Nearly 60 percent of initial public offerings in 2011, 2012 and 2013 on the U.S. markets used at least one non-GAAP financial measure in their financial statements, according to a new study by PricewaterhouseCoopers.
PwC analyzed more than 400 IPOs and found that many of those filings focus on earnings before interest, taxes, depreciation and amortization.
The report, How non-GAAP Measures Can Impact Your IPO, includes findings from an analysis of over 400 IPOs completed between 2011 and 2013 to provide a detailed look at the various types of non-GAAP measures used over that period.

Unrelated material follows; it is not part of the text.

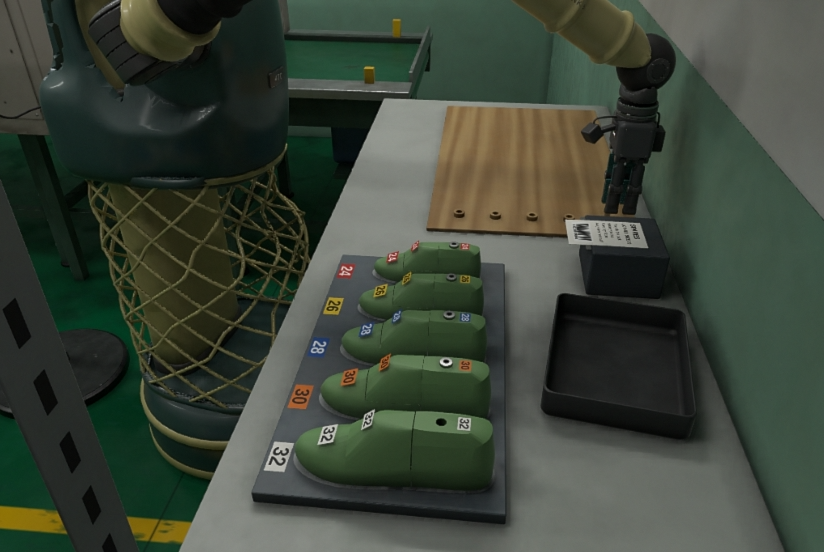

“Management teams, investors, regulators and ratings agencies are keenly focused on NGMs and how they are being used by new equity issuers,” said PwC’s U.S. Capital Markets leader Neil Dhar in a statement. “As companies prepare for an IPO, among the many choices they must make is how to utilize NGMs in their filings and in their communications with potential investors. NGMs provide meaningful insight into a company’s liquidity, cash flow, and operating performance and using the right NGMs can help new issuers highlight key facts and circumstances to positively position themselves to the investment community.”

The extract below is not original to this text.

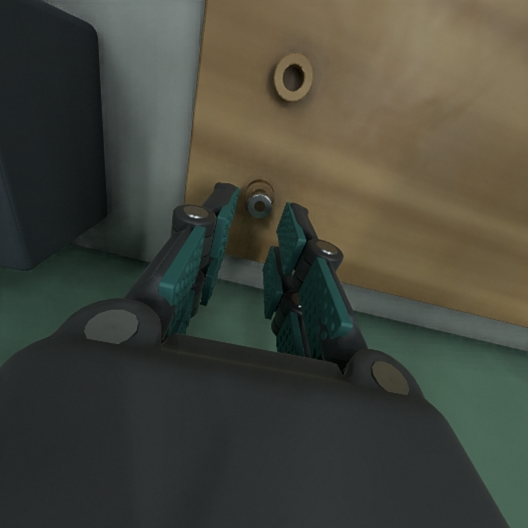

PwC’s research showed that adjusted EBITDA NGMs appeared in 46 percent of reviewed filings. Of those, over 70 percent included an adjustment for stock, share or other equity based compensation. Other common EBITDA adjustments related to impairment (33 percent), acquisition (20 percent), and restructuring & reorganization impacts (15 percent). PwC also identified a wide diversity in EBITDA adjustments made by companies, noting that 80 percent of the filings included at least one unique adjustment, which ranged from management fees to accretion charges, to income or losses from discontinued operations.
Adjustments to EBITDA can be determined at the discretion of the company, the report noted, and can vary significantly from organization to organization, impacting comparability between companies and industries. The research also showed how some industries have developed other common NGMs in addition to or as a replacement for Adjusted EBITDA, including the asset management, banking & capital markets and entertainment, media and communications sectors.

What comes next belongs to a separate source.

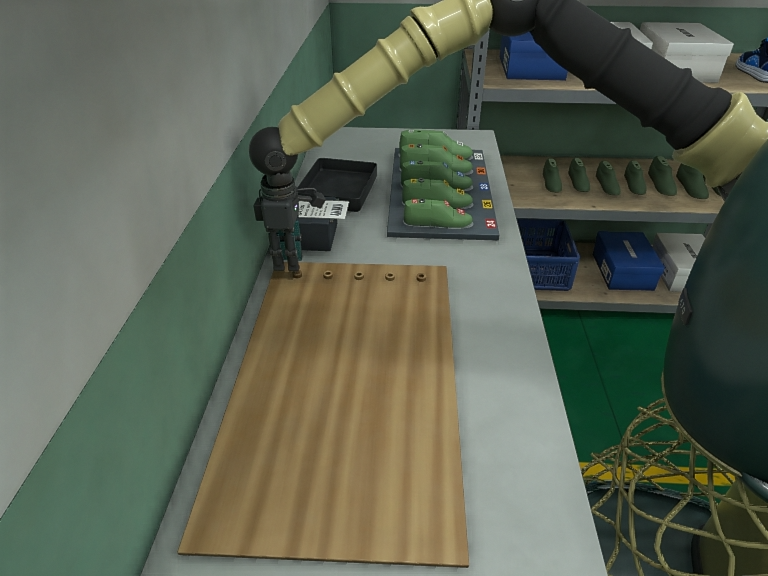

After Adjusted EBITDA, other common NGMs in the financial statements analyzed included EBITDA (19 percent), adjusted net income (9 percent), free cash flow (4 percent) and adjusted gross profits (4 percent).
“Companies should be ready to enter the IPO markets while the window is open and having their financial reporting in order from the start is a key factor in the process,” said PwC's U.S. Public Offerings leader Mike Gould. “While NGMs are a key tool for companies planning to enter the public market, it is a complex process that must be thought through objectively to avoid potential missteps, unanticipated costs and delays in their offerings.”